JAMIE LEE CURTIS IS DONE COMPROMISING
Of late, Jamie Lee Curtis has radically shaken up her career.
And with a powerful performance in The Last Showgirl, she tells us why she’s done with compromising
Jamie Lee Curtis does not like a mood board. This is what Empire discovered on our photoshoot: that trying to bend Jamie Lee Curtis into a predetermined plan is the quickest way to make her grumpy. “I was so grumpy!” she says a couple of days later over Zoom, laughing. She’d seen our suggested looks and she hated the poses, hated the clothes. She wanted to wear a Loewe blouse she saw Dan Levy wear on a red carpet, with a collar swept up like it was caught in the wind – the chicest thing she had ever seen – but most of all, she just wanted to be herself. Obviously, Empire went along with it – we’re not monsters. “As soon as we started shooting, I was the happiest person because I was free,” she says. “I was on fire! I was shaking because I felt that I had existed, and that I wasn’t trying to pretend to be anybody.”
This is a new era for Curtis. Having broken out in 1978 with John Carpenter’s Halloween, her career has spanned genres: she went from scream queen to comedy – earning BAFTA nominations for Trading Places and A Fish Called Wanda, winning the former – before dangling below a helicopter in James Cameron’s explosive True Lies.

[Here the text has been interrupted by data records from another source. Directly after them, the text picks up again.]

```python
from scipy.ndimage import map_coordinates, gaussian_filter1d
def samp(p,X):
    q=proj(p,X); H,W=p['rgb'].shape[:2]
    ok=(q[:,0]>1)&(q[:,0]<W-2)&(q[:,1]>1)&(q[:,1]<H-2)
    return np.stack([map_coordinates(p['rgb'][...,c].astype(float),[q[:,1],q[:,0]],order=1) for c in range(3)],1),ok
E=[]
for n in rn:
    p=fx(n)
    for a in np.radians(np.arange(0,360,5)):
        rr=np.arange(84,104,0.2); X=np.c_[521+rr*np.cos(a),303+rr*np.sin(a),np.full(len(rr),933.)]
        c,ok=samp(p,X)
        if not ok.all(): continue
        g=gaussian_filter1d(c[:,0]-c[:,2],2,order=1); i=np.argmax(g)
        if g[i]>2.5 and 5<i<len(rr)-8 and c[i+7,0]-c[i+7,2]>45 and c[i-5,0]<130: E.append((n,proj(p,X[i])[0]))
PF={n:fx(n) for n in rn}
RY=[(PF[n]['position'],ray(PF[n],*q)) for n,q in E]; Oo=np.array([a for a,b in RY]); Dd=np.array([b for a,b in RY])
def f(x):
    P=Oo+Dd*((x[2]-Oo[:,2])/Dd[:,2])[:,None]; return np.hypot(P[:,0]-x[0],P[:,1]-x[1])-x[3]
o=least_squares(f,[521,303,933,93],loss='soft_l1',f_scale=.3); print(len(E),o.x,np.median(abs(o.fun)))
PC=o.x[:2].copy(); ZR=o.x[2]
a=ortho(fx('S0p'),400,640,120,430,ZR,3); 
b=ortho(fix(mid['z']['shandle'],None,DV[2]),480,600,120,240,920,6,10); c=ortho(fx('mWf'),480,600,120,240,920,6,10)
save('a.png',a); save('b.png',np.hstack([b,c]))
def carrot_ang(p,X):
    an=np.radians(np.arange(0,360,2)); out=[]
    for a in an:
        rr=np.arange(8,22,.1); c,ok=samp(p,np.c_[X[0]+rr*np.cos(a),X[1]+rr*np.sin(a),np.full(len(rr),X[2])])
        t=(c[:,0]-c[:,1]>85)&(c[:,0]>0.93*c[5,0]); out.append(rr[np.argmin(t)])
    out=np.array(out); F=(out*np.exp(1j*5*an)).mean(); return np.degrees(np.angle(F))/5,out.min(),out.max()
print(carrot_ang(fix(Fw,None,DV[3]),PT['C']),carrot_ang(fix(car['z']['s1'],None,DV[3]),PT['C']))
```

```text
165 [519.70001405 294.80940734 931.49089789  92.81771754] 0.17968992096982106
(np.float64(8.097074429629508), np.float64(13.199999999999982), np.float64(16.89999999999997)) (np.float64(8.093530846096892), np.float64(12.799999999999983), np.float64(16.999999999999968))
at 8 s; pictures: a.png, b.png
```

But now she is finally getting to do what she always wanted to do – playing characters that are varied, complex, and real. In The Last Showgirl she plays Annette, a veteran Las Vegas cocktail waitress and best friend to Pamela Anderson’s Shelly, battling a gambling addiction and diminishing hours. In The Bear she stressed everyone out as Donna Berzatto, Carmy’s emotionally volatile mother, overwhelmed in the kitchen. And then there was IRS inspector Deirdre Beaubeirdre, in Everything Everywhere All At Once, which won her an Academy Award.
Clearly, magic happens if you let Jamie Lee Curtis do what she wants to do. “I blew up the mood boards because I’m not who you think I am,” she says, defiant. “That’s probably the biggest crux of it: I’m not who you think I am. Let me show you. I am way more than you think I am.”